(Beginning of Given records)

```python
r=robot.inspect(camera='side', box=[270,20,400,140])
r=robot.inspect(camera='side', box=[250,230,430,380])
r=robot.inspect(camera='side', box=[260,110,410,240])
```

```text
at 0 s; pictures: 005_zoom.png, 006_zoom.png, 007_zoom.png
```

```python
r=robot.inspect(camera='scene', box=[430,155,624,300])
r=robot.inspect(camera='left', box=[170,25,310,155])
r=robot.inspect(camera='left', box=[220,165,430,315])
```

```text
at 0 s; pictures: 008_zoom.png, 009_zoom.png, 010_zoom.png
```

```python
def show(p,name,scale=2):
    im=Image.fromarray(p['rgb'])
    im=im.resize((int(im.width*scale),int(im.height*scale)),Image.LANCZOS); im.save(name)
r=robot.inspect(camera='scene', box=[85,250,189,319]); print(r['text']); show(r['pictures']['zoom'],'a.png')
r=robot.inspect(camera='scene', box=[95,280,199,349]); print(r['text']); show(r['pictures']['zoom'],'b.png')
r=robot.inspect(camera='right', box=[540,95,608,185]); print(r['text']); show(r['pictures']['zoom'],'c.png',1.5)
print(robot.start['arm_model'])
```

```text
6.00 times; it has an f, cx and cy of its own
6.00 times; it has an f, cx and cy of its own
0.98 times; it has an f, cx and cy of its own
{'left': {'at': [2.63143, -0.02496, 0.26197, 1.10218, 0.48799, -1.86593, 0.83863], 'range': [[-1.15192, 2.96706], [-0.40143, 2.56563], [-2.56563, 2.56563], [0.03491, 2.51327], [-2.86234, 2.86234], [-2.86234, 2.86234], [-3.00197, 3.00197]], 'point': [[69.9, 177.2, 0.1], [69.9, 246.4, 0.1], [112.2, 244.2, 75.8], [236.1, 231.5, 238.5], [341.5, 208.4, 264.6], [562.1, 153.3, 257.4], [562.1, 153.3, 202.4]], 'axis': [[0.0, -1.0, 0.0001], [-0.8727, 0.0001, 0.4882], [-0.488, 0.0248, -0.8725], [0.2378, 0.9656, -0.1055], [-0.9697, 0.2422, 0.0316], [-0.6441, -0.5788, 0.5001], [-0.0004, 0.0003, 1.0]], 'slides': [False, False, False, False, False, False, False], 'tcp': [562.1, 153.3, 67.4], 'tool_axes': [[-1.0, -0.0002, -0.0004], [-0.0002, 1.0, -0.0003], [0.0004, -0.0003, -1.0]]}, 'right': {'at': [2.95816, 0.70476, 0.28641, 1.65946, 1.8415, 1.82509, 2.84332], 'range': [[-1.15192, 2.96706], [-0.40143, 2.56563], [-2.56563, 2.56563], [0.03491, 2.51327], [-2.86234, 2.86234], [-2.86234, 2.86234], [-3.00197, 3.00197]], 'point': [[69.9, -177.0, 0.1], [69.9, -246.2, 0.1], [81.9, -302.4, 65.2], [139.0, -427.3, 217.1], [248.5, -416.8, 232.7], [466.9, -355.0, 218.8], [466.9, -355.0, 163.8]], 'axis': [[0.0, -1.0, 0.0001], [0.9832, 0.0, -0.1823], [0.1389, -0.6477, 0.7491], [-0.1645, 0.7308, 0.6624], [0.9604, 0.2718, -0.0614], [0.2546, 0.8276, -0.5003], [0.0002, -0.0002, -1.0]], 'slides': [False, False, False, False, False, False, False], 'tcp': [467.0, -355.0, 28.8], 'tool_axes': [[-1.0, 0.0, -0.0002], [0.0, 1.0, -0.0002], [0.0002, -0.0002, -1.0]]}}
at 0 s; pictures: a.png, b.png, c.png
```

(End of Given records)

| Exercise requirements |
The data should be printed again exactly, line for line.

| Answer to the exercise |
```python
r=robot.inspect(camera='side', box=[270,20,400,140])
r=robot.inspect(camera='side', box=[250,230,430,380])
r=robot.inspect(camera='side', box=[260,110,410,240])
```

```text
at 0 s; pictures: 005_zoom.png, 006_zoom.png, 007_zoom.png
```

```python
r=robot.inspect(camera='scene', box=[430,155,624,300])
r=robot.inspect(camera='left', box=[170,25,310,155])
r=robot.inspect(camera='left', box=[220,165,430,315])
```

```text
at 0 s; pictures: 008_zoom.png, 009_zoom.png, 010_zoom.png
```

```python
def show(p,name,scale=2):
    im=Image.fromarray(p['rgb'])
    im=im.resize((int(im.width*scale),int(im.height*scale)),Image.LANCZOS); im.save(name)
r=robot.inspect(camera='scene', box=[85,250,189,319]); print(r['text']); show(r['pictures']['zoom'],'a.png')
r=robot.inspect(camera='scene', box=[95,280,199,349]); print(r['text']); show(r['pictures']['zoom'],'b.png')
r=robot.inspect(camera='right', box=[540,95,608,185]); print(r['text']); show(r['pictures']['zoom'],'c.png',1.5)
print(robot.start['arm_model'])
```

```text
6.00 times; it has an f, cx and cy of its own
6.00 times; it has an f, cx and cy of its own
0.98 times; it has an f, cx and cy of its own
{'left': {'at': [2.63143, -0.02496, 0.26197, 1.10218, 0.48799, -1.86593, 0.83863], 'range': [[-1.15192, 2.96706], [-0.40143, 2.56563], [-2.56563, 2.56563], [0.03491, 2.51327], [-2.86234, 2.86234], [-2.86234, 2.86234], [-3.00197, 3.00197]], 'point': [[69.9, 177.2, 0.1], [69.9, 246.4, 0.1], [112.2, 244.2, 75.8], [236.1, 231.5, 238.5], [341.5, 208.4, 264.6], [562.1, 153.3, 257.4], [562.1, 153.3, 202.4]], 'axis': [[0.0, -1.0, 0.0001], [-0.8727, 0.0001, 0.4882], [-0.488, 0.0248, -0.8725], [0.2378, 0.9656, -0.1055], [-0.9697, 0.2422, 0.0316], [-0.6441, -0.5788, 0.5001], [-0.0004, 0.0003, 1.0]], 'slides': [False, False, False, False, False, False, False], 'tcp': [562.1, 153.3, 67.4], 'tool_axes': [[-1.0, -0.0002, -0.0004], [-0.0002, 1.0, -0.0003], [0.0004, -0.0003, -1.0]]}, 'right': {'at': [2.95816, 0.70476, 0.28641, 1.65946, 1.8415, 1.82509, 2.84332], 'range': [[-1.15192, 2.96706], [-0.40143, 2.56563], [-2.56563, 2.56563], [0.03491, 2.51327], [-2.86234, 2.86234], [-2.86234, 2.86234], [-3.00197, 3.00197]], 'point': [[69.9, -177.0, 0.1], [69.9, -246.2, 0.1], [81.9, -302.4, 65.2], [139.0, -427.3, 217.1], [248.5, -416.8, 232.7], [466.9, -355.0, 218.8], [466.9, -355.0, 163.8]], 'axis': [[0.0, -1.0, 0.0001], [0.9832, 0.0, -0.1823], [0.1389, -0.6477, 0.7491], [-0.1645, 0.7308, 0.6624], [0.9604, 0.2718, -0.0614], [0.2546, 0.8276, -0.5003], [0.0002, -0.0002, -1.0]], 'slides': [False, False, False, False, False, False, False], 'tcp': [467.0, -355.0, 28.8], 'tool_axes': [[-1.0, 0.0, -0.0002], [0.0, 1.0, -0.0002], [0.0002, -0.0002, -1.0]]}}
at 0 s; pictures: a.png, b.png, c.png
```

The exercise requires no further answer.